The boycott has already had an impact, Josephson said, regardless of who attends the meeting. In the last year, as APSA leaders have worried about people skipping the meeting, she has seen a notable increase in discussion about equity issues and about gay issues within the APSA.

"I think the fact that there is a boycott has meant that the association has tried harder," she said.

Some of the discussion has drawn attention to the way many gay political scientists feel marginalized by the profession -- in some cases as the boycott discussion has played out. Writing in January in PS (one of the journals of the APSA), Irvine's Smith described the experiences of gay political scientists.

He noted that the boycott debate has included many "reasonable people who simply disagreed." But he also wrote that "the flashes of homophobia, sneering or dismissive disregard for the LGBT community, and even, on occasion, bold hostility frequently dominated the debates.... The tone and nuance of the private debates were perhaps the most shocking. One LGBT member of the APSA who served on a special committee about the siting issue related to me that a straight member suggested that the LGBT member should not serve on the committee because of his or her 'stake in the outcome.' That is, the argument was that an LGBT member of the APSA should not be involved in resolving a controversial issue involving LGBT members. Another member of the APSA who is often assumed to be 'straight' relayed that he was astonished and disappointed by the frequent gay slurs that were used in discussions of the controversy with him, uttered under an assumption of shared heterosexuality."

Michael Brintnall, executive director of the APSA, said in an e-mail interview from New Orleans that he agreed that the boycott has had an impact. "Certainly the boycott has contributed to focusing our thinking on these issues and changing the way in which we engage with local communities and states where we meet, and contributed to our commitment to make the statement we've made," he said.

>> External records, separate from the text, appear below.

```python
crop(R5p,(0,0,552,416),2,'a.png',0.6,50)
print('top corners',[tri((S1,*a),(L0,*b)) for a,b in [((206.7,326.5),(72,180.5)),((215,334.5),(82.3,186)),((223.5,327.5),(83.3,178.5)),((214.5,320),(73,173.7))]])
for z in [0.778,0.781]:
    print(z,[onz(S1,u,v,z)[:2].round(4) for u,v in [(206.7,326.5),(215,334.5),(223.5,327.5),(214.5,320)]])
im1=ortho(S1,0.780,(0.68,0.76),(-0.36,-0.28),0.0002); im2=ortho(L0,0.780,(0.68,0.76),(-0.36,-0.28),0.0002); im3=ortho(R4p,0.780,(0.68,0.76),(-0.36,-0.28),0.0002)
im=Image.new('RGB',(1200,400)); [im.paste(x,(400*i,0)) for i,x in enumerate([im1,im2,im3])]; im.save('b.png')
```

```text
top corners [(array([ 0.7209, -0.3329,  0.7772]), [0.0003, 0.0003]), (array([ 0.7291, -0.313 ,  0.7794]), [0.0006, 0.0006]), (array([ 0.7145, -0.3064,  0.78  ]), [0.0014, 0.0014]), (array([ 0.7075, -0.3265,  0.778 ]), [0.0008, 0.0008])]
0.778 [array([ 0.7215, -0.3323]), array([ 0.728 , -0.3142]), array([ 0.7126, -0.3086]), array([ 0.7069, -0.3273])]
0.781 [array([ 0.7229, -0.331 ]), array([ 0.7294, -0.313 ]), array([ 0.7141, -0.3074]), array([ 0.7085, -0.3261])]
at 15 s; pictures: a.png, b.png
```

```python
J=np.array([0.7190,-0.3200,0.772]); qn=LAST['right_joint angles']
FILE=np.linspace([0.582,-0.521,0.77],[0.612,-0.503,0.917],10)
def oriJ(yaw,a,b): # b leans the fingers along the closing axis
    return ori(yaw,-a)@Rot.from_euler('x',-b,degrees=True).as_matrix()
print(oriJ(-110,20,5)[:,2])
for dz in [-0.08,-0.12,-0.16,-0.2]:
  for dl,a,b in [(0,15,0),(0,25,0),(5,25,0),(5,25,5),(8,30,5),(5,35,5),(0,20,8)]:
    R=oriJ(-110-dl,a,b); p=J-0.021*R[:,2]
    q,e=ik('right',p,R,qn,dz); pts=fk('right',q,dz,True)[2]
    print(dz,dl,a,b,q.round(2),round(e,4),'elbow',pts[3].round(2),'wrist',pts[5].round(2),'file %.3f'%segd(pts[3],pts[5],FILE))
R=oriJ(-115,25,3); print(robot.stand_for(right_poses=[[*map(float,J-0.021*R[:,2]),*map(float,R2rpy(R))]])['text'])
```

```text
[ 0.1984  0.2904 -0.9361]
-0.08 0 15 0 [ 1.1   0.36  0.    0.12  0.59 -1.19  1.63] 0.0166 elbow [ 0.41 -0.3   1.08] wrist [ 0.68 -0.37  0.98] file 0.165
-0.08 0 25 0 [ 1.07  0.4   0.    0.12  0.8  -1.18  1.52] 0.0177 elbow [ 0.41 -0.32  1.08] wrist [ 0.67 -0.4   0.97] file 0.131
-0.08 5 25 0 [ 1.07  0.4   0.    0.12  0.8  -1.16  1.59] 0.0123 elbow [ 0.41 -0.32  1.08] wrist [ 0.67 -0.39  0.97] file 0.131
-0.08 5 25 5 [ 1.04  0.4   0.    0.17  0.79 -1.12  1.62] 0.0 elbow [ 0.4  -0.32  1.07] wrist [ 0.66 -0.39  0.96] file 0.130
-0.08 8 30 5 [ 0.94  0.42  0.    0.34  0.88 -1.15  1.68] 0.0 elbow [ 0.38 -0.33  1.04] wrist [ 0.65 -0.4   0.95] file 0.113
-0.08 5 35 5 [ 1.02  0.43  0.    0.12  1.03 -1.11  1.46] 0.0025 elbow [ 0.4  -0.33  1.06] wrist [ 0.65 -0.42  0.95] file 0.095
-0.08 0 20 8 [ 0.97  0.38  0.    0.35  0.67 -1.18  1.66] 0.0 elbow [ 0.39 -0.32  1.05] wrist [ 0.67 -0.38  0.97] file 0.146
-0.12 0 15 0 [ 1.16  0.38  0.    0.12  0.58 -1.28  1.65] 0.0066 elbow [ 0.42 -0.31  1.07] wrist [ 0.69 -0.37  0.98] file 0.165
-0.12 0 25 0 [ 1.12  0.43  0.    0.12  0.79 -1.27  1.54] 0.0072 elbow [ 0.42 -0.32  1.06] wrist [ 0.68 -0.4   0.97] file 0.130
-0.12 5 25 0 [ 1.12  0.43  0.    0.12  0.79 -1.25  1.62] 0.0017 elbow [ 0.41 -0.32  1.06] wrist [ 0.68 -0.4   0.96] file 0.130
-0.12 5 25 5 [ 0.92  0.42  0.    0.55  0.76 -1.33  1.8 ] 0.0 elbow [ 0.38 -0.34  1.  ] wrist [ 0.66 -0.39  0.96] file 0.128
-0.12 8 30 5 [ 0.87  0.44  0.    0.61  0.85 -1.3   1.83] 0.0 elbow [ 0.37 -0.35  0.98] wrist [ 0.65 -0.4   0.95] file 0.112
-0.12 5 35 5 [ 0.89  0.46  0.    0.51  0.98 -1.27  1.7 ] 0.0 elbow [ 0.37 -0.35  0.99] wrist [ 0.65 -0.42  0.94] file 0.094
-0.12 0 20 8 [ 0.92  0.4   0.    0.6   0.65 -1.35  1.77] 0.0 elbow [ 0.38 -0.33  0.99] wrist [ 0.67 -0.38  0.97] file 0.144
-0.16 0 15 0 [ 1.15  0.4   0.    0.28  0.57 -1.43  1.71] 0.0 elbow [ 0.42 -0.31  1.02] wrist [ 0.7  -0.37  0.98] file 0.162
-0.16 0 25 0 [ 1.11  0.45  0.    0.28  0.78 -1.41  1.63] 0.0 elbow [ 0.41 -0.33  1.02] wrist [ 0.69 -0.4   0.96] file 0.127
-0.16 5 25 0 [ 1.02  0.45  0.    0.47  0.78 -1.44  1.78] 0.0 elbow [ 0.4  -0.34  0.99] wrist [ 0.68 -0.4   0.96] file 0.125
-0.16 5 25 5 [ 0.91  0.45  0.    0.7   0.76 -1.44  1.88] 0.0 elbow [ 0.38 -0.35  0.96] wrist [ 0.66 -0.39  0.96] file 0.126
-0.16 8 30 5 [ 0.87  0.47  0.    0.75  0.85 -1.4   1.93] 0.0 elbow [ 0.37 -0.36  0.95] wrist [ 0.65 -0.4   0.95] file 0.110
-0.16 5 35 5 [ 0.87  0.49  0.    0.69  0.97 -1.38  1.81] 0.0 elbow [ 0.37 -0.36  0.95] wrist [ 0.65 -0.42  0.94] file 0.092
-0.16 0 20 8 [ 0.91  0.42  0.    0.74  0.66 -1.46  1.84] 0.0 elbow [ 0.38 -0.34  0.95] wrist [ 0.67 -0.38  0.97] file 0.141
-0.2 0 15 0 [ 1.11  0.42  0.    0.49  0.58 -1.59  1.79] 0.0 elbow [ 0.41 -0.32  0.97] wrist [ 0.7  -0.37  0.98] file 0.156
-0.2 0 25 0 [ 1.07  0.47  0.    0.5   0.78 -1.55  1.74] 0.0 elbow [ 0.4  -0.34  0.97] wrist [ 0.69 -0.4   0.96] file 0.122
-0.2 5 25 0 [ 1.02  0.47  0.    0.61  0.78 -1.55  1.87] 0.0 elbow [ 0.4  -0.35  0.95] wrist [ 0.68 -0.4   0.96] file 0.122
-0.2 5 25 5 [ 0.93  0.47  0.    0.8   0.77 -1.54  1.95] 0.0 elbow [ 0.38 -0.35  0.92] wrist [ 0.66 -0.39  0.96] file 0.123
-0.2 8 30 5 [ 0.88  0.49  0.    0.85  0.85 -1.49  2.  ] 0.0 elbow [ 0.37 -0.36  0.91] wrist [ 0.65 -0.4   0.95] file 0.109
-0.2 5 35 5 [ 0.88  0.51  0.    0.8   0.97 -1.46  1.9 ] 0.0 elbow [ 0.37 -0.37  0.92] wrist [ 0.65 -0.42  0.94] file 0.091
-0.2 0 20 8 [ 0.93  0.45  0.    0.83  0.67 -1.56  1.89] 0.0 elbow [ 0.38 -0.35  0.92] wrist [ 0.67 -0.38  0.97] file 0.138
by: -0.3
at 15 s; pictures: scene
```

In terms of numbers, he said that while final registration figures are not in yet, the association is "on track" with numbers for meetings held in cities that are not major travel hubs. "We know of course of individuals who are not attending because of the siting in Louisiana," he said. "But all of our panels are fully subscribed." (Attendance may also be affected by the hurricane currently headed to the Gulf region, which has already led the APSA to call off Wednesday's pre-conference events.)

While he said he knew some political scientists were angry over the association's decision to go ahead with the New Orleans meeting, Brintnall said that "by and large however, we are seeing diverse APSA groups working together to change how the association engages with important issues in the future, rather than disconnecting altogether."

Boycott organizers, however, are not impressed with what the APSA has done, given that the association hasn't budged on the site of the meeting.

John Jay's Pinello said via e-mail of the message that the APSA sent to Louisiana leaders on Friday: "The APSA is saying to Governor Jindal and other local leaders in effect, 'In light of Louisiana's oppressive, constitutionally based policies against the relationship rights of same-sex couples and their families, we're going to meet in your state ONLY ONE MORE TIME -- and then that's it.'"

Given that Louisiana amended its constitution eight years ago, "it doesn't require a tremendous amount of speculation by Jindal or anyone else to know that, if the APSA sincerely believed in the policy position that its e-mail avers, there was plenty of time and opportunity for the association to relocate the New Orleans conference to a different venue. In short, the [letter] is an empty threat. Too little, too late."